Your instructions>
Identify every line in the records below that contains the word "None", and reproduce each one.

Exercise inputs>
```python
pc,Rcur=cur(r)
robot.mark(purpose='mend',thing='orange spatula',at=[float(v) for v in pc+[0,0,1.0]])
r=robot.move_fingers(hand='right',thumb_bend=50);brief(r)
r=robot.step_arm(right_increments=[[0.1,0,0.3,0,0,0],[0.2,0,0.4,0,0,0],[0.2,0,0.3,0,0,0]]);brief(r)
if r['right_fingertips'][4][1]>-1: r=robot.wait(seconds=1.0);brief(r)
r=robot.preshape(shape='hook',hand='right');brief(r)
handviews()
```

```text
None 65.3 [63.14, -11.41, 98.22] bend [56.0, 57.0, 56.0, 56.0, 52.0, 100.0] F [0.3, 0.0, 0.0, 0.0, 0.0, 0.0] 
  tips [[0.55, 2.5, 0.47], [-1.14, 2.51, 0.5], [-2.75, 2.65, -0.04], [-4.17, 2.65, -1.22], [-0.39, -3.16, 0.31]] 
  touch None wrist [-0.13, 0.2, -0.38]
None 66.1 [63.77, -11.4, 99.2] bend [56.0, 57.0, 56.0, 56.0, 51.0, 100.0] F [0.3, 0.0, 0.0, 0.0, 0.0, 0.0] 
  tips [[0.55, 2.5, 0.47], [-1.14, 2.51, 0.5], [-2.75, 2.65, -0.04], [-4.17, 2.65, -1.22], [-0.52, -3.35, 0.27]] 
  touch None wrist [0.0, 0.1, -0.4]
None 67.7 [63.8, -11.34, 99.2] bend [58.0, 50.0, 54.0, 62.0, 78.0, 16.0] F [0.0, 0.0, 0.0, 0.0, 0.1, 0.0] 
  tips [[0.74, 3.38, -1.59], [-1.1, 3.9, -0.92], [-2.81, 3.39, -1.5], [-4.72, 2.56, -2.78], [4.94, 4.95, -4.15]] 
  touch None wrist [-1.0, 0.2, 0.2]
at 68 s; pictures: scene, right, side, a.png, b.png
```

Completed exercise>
None 65.3 [63.14, -11.41, 98.22] bend [56.0, 57.0, 56.0, 56.0, 52.0, 100.0] F [0.3, 0.0, 0.0, 0.0, 0.0, 0.0] 
  touch None wrist [-0.13, 0.2, -0.38]
None 66.1 [63.77, -11.4, 99.2] bend [56.0, 57.0, 56.0, 56.0, 51.0, 100.0] F [0.3, 0.0, 0.0, 0.0, 0.0, 0.0] 
  touch None wrist [0.0, 0.1, -0.4]
None 67.7 [63.8, -11.34, 99.2] bend [58.0, 50.0, 54.0, 62.0, 78.0, 16.0] F [0.0, 0.0, 0.0, 0.0, 0.1, 0.0] 
  touch None wrist [-1.0, 0.2, 0.2]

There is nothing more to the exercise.